The study involved observing a set of participants for 30 years. Most of those participants took a daily dose of gluten in one or the other form, and the dosage was below 12 grammes. Considering it the extreme definition of a range in this scenario, the researchers observed that people who ate more gluten were at lower risks of type 2 diabetes.

Gluten and Its Intake

Gluten is a protein. Its principal sources include wheat, barley, and rye. During baking, gluten contributes by giving elastic properties to the baked goods, bread for example. The chewy texture in baked items is also because they contain gluten.

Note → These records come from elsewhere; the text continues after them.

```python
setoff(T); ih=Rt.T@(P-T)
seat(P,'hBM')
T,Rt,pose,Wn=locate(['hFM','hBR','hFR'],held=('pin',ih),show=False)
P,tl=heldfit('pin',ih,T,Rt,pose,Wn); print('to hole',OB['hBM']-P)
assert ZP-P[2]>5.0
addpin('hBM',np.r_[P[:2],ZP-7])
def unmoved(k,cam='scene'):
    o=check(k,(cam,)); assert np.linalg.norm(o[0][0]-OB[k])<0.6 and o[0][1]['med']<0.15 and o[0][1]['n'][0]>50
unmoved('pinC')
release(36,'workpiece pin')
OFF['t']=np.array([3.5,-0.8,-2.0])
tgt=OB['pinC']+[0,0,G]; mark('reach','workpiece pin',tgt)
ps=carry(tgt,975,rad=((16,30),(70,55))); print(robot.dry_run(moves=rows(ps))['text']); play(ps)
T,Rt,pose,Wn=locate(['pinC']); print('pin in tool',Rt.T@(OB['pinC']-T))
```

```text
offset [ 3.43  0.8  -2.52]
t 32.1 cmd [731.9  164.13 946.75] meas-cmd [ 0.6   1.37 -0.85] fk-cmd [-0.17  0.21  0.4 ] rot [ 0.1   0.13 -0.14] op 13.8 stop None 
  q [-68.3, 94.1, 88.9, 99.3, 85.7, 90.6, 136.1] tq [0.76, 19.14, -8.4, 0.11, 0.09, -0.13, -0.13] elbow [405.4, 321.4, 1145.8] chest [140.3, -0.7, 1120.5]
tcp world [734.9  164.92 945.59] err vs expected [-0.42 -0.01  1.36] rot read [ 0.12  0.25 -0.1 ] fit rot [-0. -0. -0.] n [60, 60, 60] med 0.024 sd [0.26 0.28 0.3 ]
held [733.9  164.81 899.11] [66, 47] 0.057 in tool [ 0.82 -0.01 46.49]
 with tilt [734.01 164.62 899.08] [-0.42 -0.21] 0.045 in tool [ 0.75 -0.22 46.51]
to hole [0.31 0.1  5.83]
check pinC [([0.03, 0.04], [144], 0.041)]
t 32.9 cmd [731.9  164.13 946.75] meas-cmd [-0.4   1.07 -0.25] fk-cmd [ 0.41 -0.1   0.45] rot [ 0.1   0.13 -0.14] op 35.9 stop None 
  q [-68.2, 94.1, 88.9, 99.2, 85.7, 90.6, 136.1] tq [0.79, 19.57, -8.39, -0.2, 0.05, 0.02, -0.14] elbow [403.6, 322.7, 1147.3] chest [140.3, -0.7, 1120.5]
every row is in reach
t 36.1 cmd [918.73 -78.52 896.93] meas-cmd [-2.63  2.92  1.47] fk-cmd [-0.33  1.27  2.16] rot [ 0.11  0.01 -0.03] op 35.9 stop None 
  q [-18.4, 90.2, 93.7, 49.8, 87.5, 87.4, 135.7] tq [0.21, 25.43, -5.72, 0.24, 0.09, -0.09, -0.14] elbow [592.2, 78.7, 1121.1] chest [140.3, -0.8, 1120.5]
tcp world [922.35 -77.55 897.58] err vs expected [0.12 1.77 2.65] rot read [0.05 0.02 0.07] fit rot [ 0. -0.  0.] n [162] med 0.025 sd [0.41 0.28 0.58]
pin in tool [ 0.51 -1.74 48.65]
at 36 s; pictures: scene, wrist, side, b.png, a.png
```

People with celiac disease (an autoimmune disease that affects the digestive tract and certain other body parts) are highly sensitive to gluten. Also, many people are directly sensitive to gluten.

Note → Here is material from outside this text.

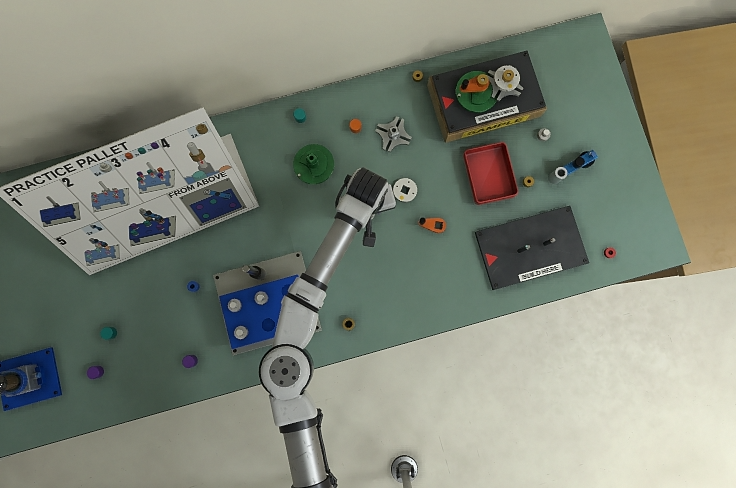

Gluten-free food is the obvious choice for people who either don’t like the element or are unable to stomach it for various reasons. While there is a lack of concrete evidence that links a gluten-less diet with any chronic health issues, the observational study presents new arguments in the case.

Research Observations

The study involved 4.24 million person-years. The follow-up ranged from 1984-1990 to 2010-2013. The researchers used food-frequency questionnaires and performed three long-term studies. A total of 199,794 people participated here, and the researchers determined just how much gluten intake these people will be having.

The average gluten intake amount on a daily basis differed for each of the three studies. It was 5.8 grammes for the Nurses’ Health Study. It was 6.8 grammes for the second phase of the Nurses’ Health Study. It was 7.1 grammes for the Follow-Up Study by Health Professionals.

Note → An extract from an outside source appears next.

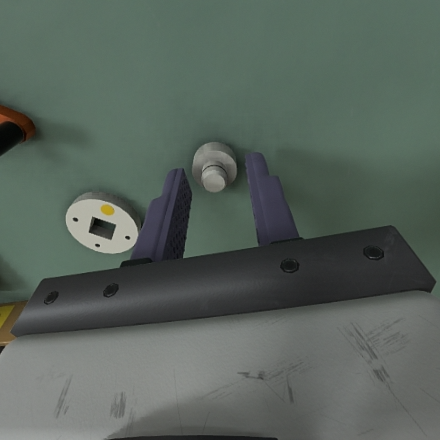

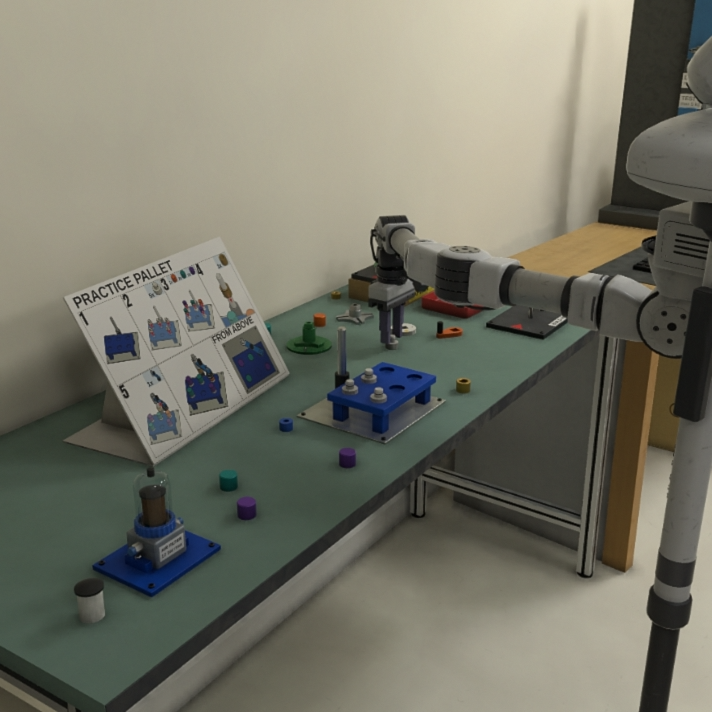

Participants who fell in the highest 20% section of gluten consumption, as the findings state, were at a 13% reduced risk of experiencing Type 2 Diabetes as compared to people who ate less that four grammes of gluten every day.

Gluten-Free Diet Has Its Problems

Any food item that is gluten-free will have a significantly reduced amount of vitamins and minerals and other micronutrients. It will also have less dietary fibre. It results in the said food item being less nutritious while tits price is higher than that of the gluten containing stuff.

However, despite having a probable effect on type 2 diabetes risks, a celiac patient must consult a medical practitioner before they reconsider their gluten intake amounts or change the same.

Also, since primary sources of gluten found in the present time include cereals, muffins, pasta, pizzas, bread, and pretzel, there needs to be a balance to ensure more fibre and less unnecessary fat.